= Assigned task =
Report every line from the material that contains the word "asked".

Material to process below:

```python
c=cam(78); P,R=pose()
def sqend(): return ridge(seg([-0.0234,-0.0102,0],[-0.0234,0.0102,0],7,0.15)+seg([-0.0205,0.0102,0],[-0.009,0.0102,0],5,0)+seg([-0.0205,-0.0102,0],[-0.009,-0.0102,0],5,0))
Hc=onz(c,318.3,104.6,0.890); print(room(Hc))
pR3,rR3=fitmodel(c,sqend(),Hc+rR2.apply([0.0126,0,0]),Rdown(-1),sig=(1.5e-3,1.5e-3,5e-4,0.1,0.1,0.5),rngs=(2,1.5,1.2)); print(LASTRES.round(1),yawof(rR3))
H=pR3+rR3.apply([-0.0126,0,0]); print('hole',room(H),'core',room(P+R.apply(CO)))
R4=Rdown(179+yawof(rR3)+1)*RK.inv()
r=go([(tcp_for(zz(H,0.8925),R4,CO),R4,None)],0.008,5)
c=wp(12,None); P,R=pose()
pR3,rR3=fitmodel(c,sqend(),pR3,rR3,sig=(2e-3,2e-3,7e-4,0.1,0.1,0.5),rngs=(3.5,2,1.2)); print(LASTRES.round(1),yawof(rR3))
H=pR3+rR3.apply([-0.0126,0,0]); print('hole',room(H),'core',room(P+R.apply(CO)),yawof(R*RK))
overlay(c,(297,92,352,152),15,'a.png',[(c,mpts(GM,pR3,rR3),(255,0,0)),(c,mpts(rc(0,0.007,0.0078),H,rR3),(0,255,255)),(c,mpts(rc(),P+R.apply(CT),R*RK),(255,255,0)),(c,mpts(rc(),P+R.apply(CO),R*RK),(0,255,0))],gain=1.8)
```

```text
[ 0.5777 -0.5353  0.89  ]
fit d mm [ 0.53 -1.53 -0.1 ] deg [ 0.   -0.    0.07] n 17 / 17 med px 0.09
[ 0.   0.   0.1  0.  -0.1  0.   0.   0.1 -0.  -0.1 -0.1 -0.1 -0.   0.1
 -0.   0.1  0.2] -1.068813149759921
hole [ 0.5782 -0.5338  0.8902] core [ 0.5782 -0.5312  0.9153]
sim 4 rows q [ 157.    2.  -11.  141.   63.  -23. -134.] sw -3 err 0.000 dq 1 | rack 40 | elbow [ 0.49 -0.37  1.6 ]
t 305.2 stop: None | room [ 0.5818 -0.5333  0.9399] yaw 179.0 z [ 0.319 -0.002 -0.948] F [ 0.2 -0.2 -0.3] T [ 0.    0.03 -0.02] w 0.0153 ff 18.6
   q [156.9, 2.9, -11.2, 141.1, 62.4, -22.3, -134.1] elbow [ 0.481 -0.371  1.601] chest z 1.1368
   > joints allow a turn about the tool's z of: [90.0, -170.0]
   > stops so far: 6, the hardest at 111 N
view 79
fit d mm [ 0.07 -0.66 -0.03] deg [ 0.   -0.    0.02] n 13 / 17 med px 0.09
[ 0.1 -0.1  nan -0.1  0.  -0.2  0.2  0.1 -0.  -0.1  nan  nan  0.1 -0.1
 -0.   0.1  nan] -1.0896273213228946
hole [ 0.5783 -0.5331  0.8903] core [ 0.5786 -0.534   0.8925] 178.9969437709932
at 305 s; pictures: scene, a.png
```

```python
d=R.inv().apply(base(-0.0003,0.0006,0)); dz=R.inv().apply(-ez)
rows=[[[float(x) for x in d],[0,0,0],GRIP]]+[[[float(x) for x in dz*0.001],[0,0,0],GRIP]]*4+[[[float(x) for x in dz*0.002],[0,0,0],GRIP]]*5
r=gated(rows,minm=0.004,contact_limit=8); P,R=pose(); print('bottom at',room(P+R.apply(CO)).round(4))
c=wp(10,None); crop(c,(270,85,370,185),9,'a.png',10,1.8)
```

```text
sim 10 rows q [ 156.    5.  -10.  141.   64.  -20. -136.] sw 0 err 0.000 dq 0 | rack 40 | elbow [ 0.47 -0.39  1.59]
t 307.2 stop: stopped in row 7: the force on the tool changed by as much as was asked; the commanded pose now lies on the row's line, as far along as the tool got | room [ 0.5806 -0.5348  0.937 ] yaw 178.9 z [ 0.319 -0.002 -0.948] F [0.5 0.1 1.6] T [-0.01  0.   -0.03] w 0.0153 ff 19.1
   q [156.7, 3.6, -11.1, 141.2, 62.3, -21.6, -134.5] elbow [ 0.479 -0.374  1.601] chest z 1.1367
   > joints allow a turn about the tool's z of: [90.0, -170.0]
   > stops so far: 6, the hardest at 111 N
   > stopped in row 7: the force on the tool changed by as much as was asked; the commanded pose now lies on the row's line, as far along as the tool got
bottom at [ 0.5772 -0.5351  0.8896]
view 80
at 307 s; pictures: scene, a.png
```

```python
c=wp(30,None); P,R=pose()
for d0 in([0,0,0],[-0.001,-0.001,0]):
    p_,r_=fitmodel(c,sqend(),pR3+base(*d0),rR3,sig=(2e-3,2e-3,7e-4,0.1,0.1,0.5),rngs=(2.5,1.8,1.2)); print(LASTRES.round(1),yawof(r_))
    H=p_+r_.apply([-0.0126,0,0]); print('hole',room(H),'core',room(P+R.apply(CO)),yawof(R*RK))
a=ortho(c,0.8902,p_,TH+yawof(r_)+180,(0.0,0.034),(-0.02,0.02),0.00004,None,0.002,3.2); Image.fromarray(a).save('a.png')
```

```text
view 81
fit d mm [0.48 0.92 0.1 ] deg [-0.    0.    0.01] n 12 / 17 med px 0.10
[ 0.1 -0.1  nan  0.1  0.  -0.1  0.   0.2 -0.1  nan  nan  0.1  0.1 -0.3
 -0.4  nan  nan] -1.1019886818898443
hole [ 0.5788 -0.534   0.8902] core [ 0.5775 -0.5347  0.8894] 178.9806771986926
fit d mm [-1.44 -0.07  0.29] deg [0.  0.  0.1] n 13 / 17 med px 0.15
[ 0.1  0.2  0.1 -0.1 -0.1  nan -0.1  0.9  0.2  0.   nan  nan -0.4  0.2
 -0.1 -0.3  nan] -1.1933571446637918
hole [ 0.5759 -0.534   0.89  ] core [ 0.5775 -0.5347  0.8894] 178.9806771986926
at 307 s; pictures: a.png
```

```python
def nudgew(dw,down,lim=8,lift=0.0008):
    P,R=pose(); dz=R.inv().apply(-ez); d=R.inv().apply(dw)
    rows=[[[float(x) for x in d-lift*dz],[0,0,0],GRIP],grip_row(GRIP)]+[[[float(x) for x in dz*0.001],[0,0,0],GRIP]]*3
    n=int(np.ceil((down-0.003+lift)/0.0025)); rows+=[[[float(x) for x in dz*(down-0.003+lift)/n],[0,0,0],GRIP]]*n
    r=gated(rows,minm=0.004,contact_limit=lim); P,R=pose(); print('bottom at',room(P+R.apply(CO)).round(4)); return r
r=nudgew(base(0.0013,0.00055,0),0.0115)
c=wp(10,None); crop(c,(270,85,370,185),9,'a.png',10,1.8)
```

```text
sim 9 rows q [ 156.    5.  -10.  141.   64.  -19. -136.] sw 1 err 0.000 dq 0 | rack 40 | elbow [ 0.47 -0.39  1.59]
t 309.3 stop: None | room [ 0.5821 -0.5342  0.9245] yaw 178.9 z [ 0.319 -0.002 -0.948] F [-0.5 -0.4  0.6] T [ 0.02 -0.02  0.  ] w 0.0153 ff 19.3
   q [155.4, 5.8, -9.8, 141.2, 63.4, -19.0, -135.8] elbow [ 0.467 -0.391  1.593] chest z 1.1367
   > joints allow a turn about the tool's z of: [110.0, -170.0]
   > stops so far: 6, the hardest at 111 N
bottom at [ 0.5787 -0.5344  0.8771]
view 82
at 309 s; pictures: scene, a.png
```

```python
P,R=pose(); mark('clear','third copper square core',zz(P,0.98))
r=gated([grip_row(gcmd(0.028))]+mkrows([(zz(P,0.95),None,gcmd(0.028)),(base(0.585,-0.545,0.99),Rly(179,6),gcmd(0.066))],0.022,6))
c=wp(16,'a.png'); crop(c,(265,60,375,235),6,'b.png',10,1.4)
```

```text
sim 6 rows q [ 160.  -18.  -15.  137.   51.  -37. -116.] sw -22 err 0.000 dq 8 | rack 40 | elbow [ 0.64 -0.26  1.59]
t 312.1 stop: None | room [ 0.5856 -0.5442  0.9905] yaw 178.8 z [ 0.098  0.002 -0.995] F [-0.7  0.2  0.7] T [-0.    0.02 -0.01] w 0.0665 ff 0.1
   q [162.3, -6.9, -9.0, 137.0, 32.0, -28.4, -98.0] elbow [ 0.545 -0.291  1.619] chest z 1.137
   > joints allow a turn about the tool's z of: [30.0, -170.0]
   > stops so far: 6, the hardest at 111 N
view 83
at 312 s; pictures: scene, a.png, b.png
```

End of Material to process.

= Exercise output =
t 307.2 stop: stopped in row 7: the force on the tool changed by as much as was asked; the commanded pose now lies on the row's line, as far along as the tool got | room [ 0.5806 -0.5348  0.937 ] yaw 178.9 z [ 0.319 -0.002 -0.948] F [0.5 0.1 1.6] T [-0.01  0.   -0.03] w 0.0153 ff 19.1
   > stopped in row 7: the force on the tool changed by as much as was asked; the commanded pose now lies on the row's line, as far along as the tool got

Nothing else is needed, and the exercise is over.